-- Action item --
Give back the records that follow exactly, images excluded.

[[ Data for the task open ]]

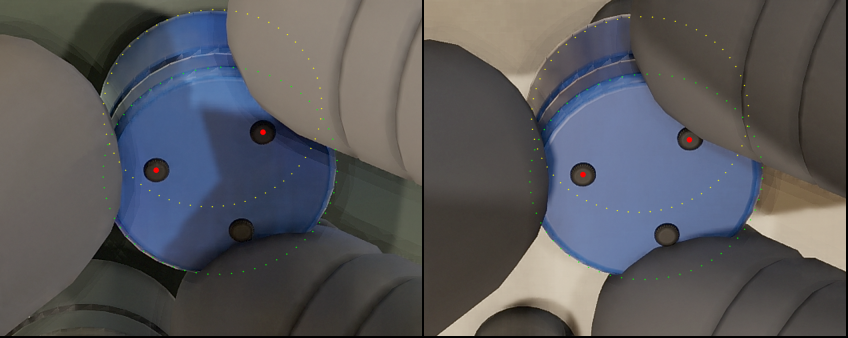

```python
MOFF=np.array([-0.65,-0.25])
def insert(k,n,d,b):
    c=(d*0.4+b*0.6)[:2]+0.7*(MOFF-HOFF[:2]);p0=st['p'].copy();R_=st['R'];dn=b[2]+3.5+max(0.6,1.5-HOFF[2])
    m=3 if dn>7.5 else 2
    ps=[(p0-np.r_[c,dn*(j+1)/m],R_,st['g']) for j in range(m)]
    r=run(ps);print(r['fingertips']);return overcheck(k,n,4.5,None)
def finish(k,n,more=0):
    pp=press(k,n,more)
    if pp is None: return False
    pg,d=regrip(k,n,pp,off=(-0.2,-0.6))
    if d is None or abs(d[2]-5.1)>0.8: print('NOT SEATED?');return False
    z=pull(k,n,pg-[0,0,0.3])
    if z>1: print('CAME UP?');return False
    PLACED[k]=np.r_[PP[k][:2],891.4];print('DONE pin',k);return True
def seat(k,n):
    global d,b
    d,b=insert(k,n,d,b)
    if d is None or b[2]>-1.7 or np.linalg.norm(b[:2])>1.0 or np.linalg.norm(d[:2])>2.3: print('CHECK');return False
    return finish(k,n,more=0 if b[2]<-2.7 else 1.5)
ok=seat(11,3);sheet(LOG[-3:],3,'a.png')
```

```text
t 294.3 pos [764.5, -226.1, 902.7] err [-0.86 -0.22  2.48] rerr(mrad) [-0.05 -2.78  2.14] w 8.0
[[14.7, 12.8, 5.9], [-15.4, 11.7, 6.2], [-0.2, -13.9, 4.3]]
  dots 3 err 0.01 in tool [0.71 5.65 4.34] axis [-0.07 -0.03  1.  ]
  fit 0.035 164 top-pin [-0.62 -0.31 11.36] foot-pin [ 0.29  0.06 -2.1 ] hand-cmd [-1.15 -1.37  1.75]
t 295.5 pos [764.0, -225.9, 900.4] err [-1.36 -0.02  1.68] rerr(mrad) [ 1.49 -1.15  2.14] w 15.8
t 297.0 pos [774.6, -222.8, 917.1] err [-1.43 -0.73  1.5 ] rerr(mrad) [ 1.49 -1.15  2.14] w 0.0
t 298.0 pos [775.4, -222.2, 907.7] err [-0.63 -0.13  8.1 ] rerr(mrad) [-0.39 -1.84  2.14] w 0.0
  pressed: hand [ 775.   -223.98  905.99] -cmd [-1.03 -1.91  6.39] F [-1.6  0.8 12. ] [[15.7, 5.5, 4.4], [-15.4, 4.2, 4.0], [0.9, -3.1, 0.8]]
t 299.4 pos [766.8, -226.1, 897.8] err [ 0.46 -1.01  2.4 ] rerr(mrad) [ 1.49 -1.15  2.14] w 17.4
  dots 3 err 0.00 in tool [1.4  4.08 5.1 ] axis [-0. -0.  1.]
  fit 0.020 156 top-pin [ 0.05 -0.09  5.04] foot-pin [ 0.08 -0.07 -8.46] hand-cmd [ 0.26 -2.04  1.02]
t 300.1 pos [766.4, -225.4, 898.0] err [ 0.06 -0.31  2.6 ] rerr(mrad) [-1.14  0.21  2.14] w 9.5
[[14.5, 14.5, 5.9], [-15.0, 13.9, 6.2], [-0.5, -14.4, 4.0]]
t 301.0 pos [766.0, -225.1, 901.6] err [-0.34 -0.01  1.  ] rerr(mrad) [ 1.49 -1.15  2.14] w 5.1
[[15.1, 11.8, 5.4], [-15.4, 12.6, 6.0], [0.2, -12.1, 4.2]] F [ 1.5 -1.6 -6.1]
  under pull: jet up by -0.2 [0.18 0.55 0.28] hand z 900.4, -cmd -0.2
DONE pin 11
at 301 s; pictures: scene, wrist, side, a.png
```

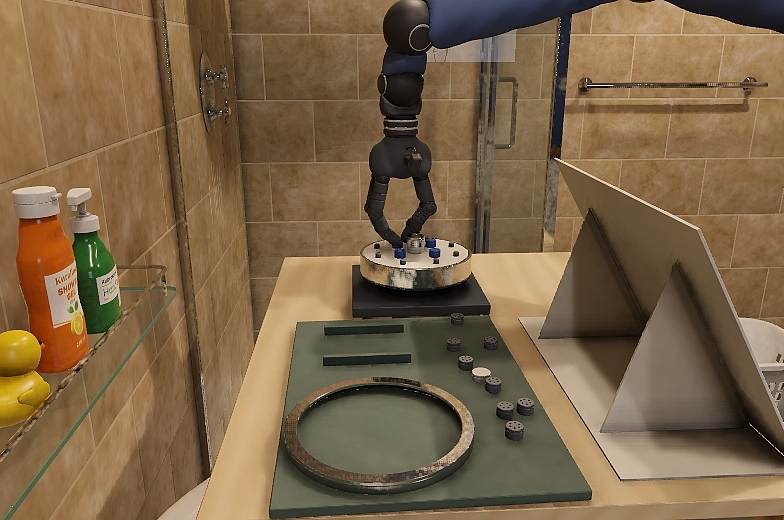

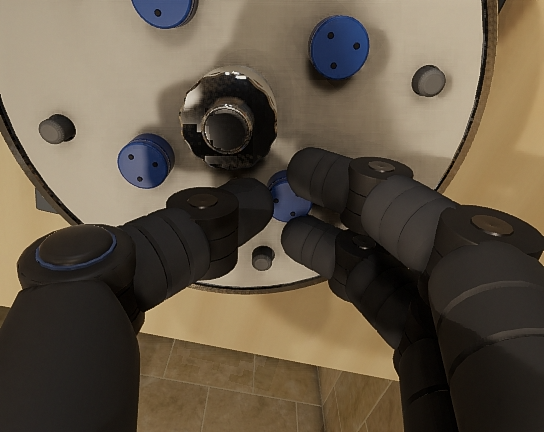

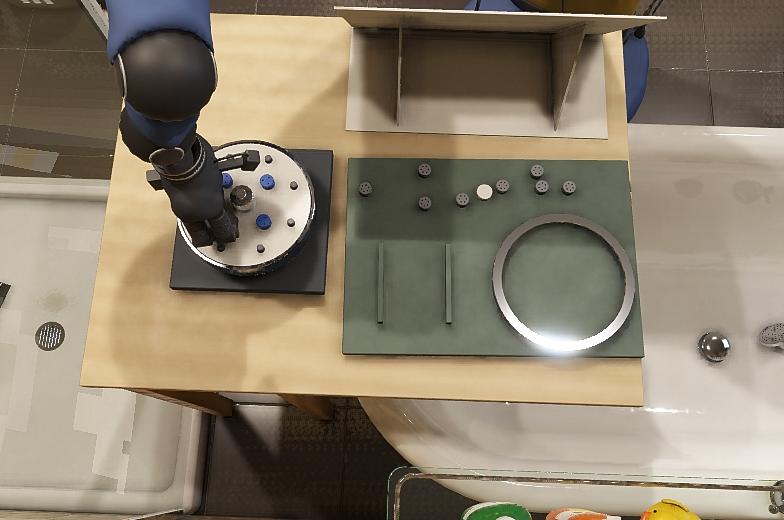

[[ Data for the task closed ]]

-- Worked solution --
```python
MOFF=np.array([-0.65,-0.25])
def insert(k,n,d,b):
    c=(d*0.4+b*0.6)[:2]+0.7*(MOFF-HOFF[:2]);p0=st['p'].copy();R_=st['R'];dn=b[2]+3.5+max(0.6,1.5-HOFF[2])
    m=3 if dn>7.5 else 2
    ps=[(p0-np.r_[c,dn*(j+1)/m],R_,st['g']) for j in range(m)]
    r=run(ps);print(r['fingertips']);return overcheck(k,n,4.5,None)
def finish(k,n,more=0):
    pp=press(k,n,more)
    if pp is None: return False
    pg,d=regrip(k,n,pp,off=(-0.2,-0.6))
    if d is None or abs(d[2]-5.1)>0.8: print('NOT SEATED?');return False
    z=pull(k,n,pg-[0,0,0.3])
    if z>1: print('CAME UP?');return False
    PLACED[k]=np.r_[PP[k][:2],891.4];print('DONE pin',k);return True
def seat(k,n):
    global d,b
    d,b=insert(k,n,d,b)
    if d is None or b[2]>-1.7 or np.linalg.norm(b[:2])>1.0 or np.linalg.norm(d[:2])>2.3: print('CHECK');return False
    return finish(k,n,more=0 if b[2]<-2.7 else 1.5)
ok=seat(11,3);sheet(LOG[-3:],3,'a.png')
```

```text
t 294.3 pos [764.5, -226.1, 902.7] err [-0.86 -0.22  2.48] rerr(mrad) [-0.05 -2.78  2.14] w 8.0
[[14.7, 12.8, 5.9], [-15.4, 11.7, 6.2], [-0.2, -13.9, 4.3]]
  dots 3 err 0.01 in tool [0.71 5.65 4.34] axis [-0.07 -0.03  1.  ]
  fit 0.035 164 top-pin [-0.62 -0.31 11.36] foot-pin [ 0.29  0.06 -2.1 ] hand-cmd [-1.15 -1.37  1.75]
t 295.5 pos [764.0, -225.9, 900.4] err [-1.36 -0.02  1.68] rerr(mrad) [ 1.49 -1.15  2.14] w 15.8
t 297.0 pos [774.6, -222.8, 917.1] err [-1.43 -0.73  1.5 ] rerr(mrad) [ 1.49 -1.15  2.14] w 0.0
t 298.0 pos [775.4, -222.2, 907.7] err [-0.63 -0.13  8.1 ] rerr(mrad) [-0.39 -1.84  2.14] w 0.0
  pressed: hand [ 775.   -223.98  905.99] -cmd [-1.03 -1.91  6.39] F [-1.6  0.8 12. ] [[15.7, 5.5, 4.4], [-15.4, 4.2, 4.0], [0.9, -3.1, 0.8]]
t 299.4 pos [766.8, -226.1, 897.8] err [ 0.46 -1.01  2.4 ] rerr(mrad) [ 1.49 -1.15  2.14] w 17.4
  dots 3 err 0.00 in tool [1.4  4.08 5.1 ] axis [-0. -0.  1.]
  fit 0.020 156 top-pin [ 0.05 -0.09  5.04] foot-pin [ 0.08 -0.07 -8.46] hand-cmd [ 0.26 -2.04  1.02]
t 300.1 pos [766.4, -225.4, 898.0] err [ 0.06 -0.31  2.6 ] rerr(mrad) [-1.14  0.21  2.14] w 9.5
[[14.5, 14.5, 5.9], [-15.0, 13.9, 6.2], [-0.5, -14.4, 4.0]]
t 301.0 pos [766.0, -225.1, 901.6] err [-0.34 -0.01  1.  ] rerr(mrad) [ 1.49 -1.15  2.14] w 5.1
[[15.1, 11.8, 5.4], [-15.4, 12.6, 6.0], [0.2, -12.1, 4.2]] F [ 1.5 -1.6 -6.1]
  under pull: jet up by -0.2 [0.18 0.55 0.28] hand z 900.4, -cmd -0.2
DONE pin 11
at 301 s; pictures: scene, wrist, side, a.png
```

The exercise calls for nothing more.